Michel Temer já deve ser o putativo Presidente do Brasil por esta hora. Às dez e meia de Lisboa discursa o último senador brasileiro no que é um processo kafequiano da democracia de um dos melhores e maiores países do mundo.
Dilma Rousseff, eleita para o segundo mandato como presidente, cai com estrondo mas, segundo os constitucionalistas, sem razão jurídica.
A causa para demitir Dilma é simples: o governo escondeu, durante a passagem de um mês para outro, dívida do Estado em empréstimos bancários, uma desorçamentação simples que permite apresentar, no fecho do ano, contas melhores do que as reais. Já aqui o escrevi: quase todos os organismos de Estado em quase todos os países usam este esquema: ou por deferimento de pagamentos ou por manha orçamental.

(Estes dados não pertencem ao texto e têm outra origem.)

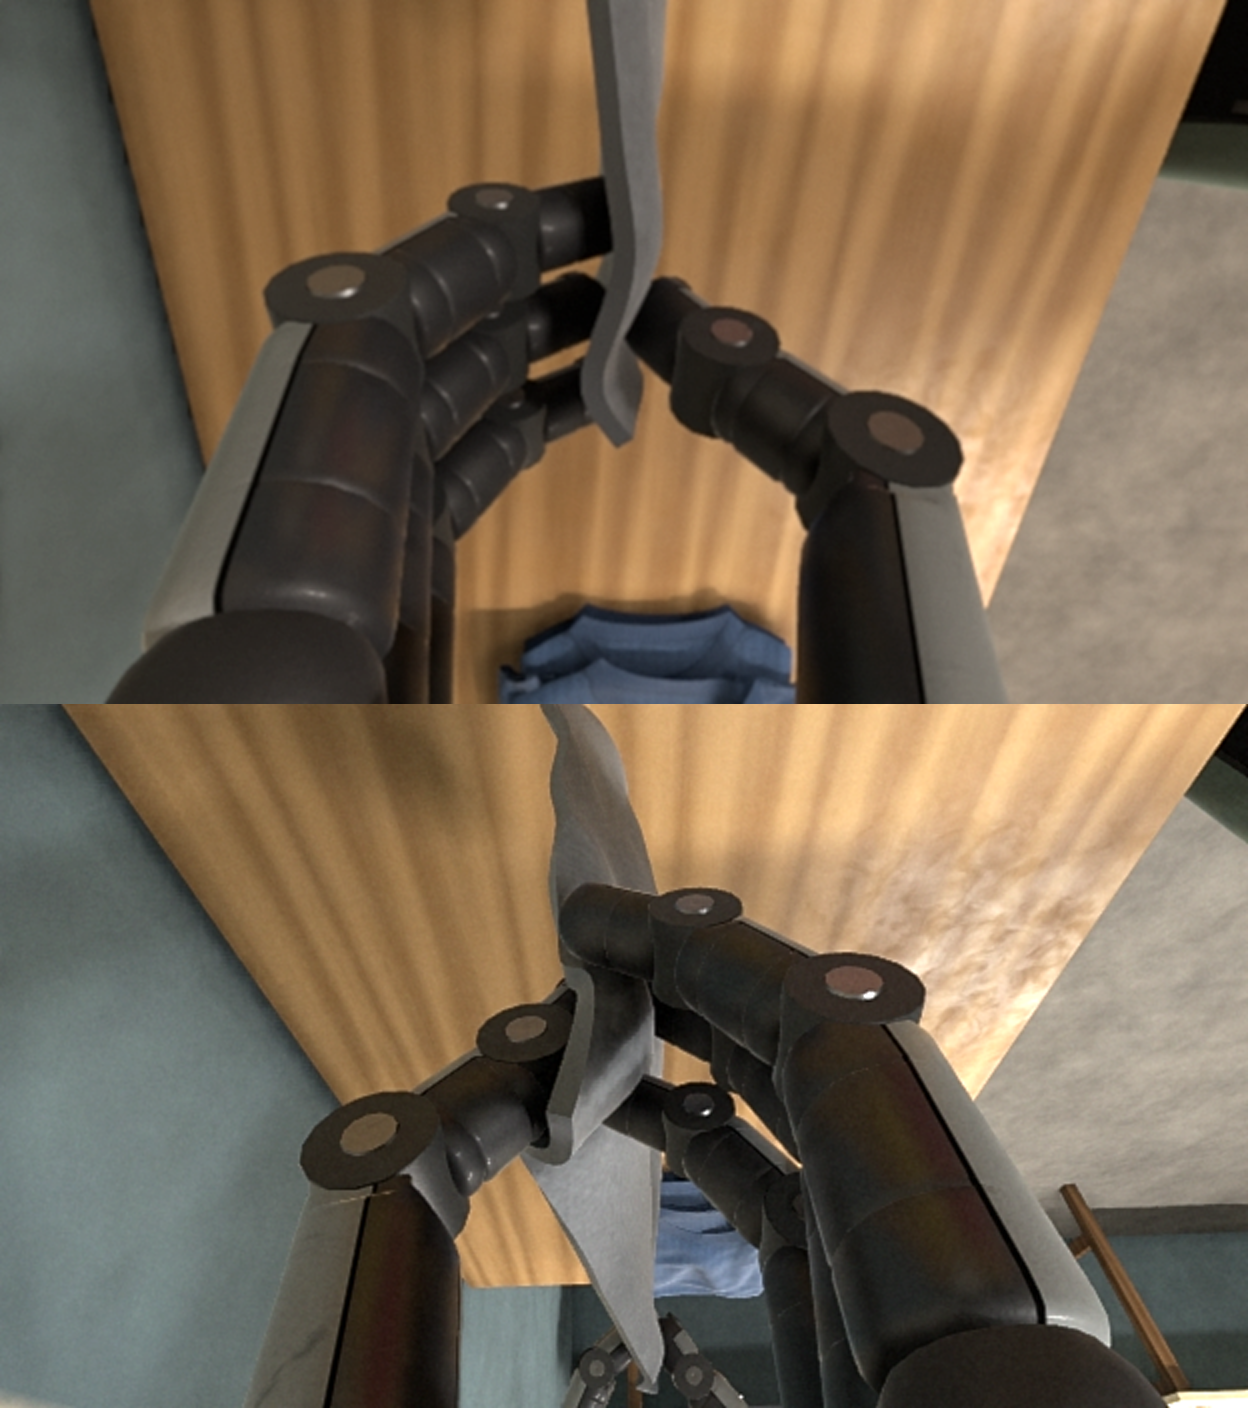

No Brasil todos os governos o fizeram. Em Portugal, embora com um esquema diferente, também se passaram para o Orçamento seguinte despesas já feitas, a ver se, no nosso caso, a União Europeia não nos vem maçar.

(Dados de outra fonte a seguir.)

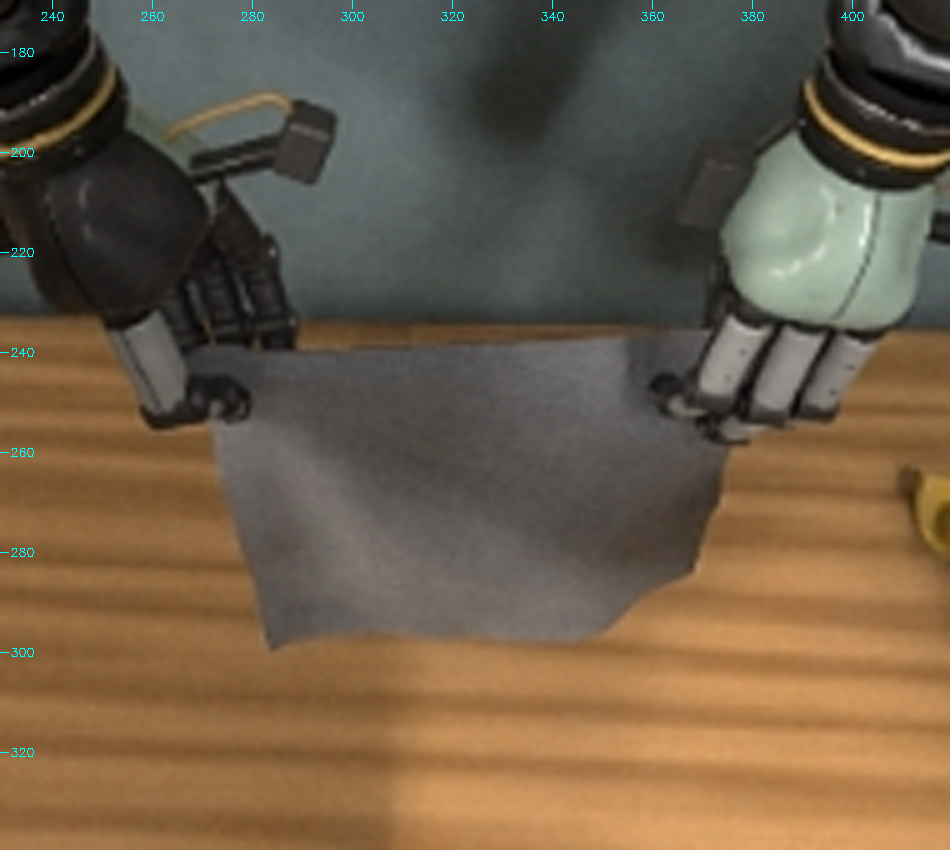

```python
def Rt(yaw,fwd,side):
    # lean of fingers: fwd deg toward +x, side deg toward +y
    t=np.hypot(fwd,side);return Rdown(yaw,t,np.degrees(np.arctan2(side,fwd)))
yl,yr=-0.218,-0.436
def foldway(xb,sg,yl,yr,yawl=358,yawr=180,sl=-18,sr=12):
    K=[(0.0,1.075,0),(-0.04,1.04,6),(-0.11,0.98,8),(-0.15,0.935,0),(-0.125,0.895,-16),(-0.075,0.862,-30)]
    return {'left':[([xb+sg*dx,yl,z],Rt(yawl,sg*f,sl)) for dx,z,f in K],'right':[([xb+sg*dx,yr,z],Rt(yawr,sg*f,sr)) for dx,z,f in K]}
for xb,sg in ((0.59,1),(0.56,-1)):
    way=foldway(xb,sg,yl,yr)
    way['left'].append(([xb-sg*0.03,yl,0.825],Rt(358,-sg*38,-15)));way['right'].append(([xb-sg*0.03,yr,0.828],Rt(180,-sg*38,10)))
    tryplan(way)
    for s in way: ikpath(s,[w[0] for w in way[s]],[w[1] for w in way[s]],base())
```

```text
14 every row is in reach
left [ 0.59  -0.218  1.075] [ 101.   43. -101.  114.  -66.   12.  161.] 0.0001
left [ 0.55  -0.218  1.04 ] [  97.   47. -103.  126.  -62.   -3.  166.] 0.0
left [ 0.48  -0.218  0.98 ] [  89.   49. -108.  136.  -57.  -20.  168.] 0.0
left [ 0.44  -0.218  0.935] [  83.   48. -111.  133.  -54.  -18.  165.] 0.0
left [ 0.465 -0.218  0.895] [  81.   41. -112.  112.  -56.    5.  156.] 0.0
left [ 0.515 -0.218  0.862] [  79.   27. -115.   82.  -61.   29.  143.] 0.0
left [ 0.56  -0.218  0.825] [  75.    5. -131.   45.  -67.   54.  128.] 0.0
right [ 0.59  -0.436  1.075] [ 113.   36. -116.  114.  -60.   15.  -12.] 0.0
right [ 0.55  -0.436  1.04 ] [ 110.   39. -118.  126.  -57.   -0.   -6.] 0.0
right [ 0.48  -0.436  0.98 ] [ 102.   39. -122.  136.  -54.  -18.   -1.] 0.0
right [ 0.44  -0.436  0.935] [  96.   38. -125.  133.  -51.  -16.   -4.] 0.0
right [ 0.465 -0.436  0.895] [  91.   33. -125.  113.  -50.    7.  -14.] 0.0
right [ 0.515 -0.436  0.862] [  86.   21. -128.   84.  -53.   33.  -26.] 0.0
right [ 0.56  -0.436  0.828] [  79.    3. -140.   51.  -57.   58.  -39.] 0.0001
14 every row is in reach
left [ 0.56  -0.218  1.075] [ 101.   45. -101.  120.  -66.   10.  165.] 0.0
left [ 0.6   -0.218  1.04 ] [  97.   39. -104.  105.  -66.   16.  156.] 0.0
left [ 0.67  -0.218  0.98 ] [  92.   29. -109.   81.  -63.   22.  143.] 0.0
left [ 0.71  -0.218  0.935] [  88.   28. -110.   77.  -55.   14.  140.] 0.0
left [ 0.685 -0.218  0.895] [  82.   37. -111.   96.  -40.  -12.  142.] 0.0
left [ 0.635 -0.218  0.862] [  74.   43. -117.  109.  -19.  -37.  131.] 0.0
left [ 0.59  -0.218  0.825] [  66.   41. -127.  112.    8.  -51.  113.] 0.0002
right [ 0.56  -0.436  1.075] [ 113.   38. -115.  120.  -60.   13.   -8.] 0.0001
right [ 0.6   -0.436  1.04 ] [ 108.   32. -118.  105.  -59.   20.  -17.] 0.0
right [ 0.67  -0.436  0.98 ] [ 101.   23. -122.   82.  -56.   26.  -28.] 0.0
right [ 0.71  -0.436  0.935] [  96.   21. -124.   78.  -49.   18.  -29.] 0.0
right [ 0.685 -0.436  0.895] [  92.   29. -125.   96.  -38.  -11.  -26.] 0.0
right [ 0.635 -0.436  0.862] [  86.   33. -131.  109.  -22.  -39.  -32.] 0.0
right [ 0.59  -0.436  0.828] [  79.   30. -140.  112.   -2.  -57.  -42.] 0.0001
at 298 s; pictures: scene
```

Haveria milhares de razões para não gostar de Dilma, mas a razão final que o PMDB, o PSDB e os satélites destes dois partidos do centrão encontraram apenas revelam um mal estar com um país e um povo que durante anos lhes disse que não queriam mais mordomias para os que mais têm.
O PT, partido de Dilma e Lula, está tão entalado na corrupção como os partidos que agora disferem golpe contra os trabalhistas. Mas como parece que não há dignidade nem vergonha, PSDB e PMDB, Temer e Aécio, estão juntos por ora na corrida ao poder dos poderes. É preciso calar as investigações de corrupção, dominar de novo o Estado.

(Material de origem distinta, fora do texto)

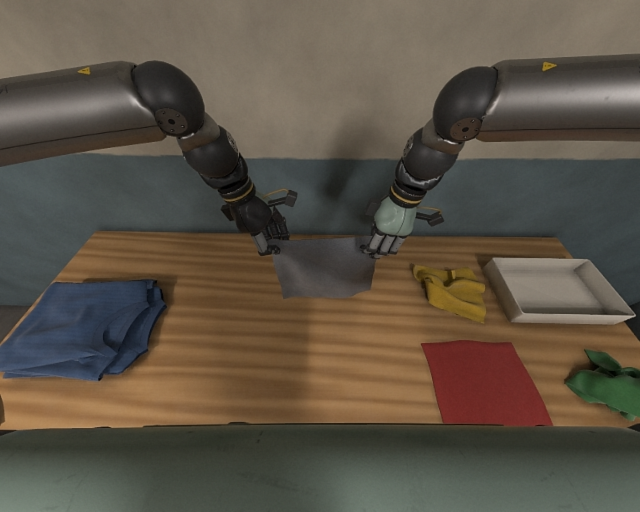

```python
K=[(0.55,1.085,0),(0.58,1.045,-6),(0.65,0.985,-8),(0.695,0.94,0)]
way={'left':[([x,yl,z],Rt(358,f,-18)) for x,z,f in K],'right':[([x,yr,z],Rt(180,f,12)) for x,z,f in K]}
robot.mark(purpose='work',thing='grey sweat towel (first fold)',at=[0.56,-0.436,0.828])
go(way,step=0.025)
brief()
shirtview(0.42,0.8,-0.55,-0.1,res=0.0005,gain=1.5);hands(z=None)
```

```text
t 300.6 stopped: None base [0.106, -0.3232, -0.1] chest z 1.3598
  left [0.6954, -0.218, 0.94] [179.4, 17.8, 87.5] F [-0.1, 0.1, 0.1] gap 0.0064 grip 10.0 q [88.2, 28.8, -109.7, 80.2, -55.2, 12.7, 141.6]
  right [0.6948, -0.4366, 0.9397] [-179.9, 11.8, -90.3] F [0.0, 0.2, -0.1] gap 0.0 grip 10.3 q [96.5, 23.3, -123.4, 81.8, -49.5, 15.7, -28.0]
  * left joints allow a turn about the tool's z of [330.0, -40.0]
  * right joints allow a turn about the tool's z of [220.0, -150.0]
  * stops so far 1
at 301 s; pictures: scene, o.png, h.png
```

Fernando Henrique Cardoso, o Presidente antes de Lula, veio dizer que Dilma não é corrupta. Lula também. A Collor não se liga, por razões históricas, felizmente.
Mas um senado que está às cinco da manhã a destilar veneno é um senado que não olha para o povo, mas sim para o poder próprio. A maioria dos senadores queria dar aos Brasileiros um novo presidente, antes destes acordarem.
Na noite das facas longas, como a boa tradição anti-democrática manda, o senado vai falhar. O Brasil está a acordar e vai ver, já viu, os seus representantes sonolentos e perdidos, a colocar o tapete vermelho a Michel Temer, o vice-presidente que vai assumir o Planalto – político que começou apoiado pelo dinheiro dos bicheiros, diz-se à boca cheia em São Paulo.
Há tudo a Temer, neste novo Brasil que muda de madrugada o que o povo escolheu nos dias claros.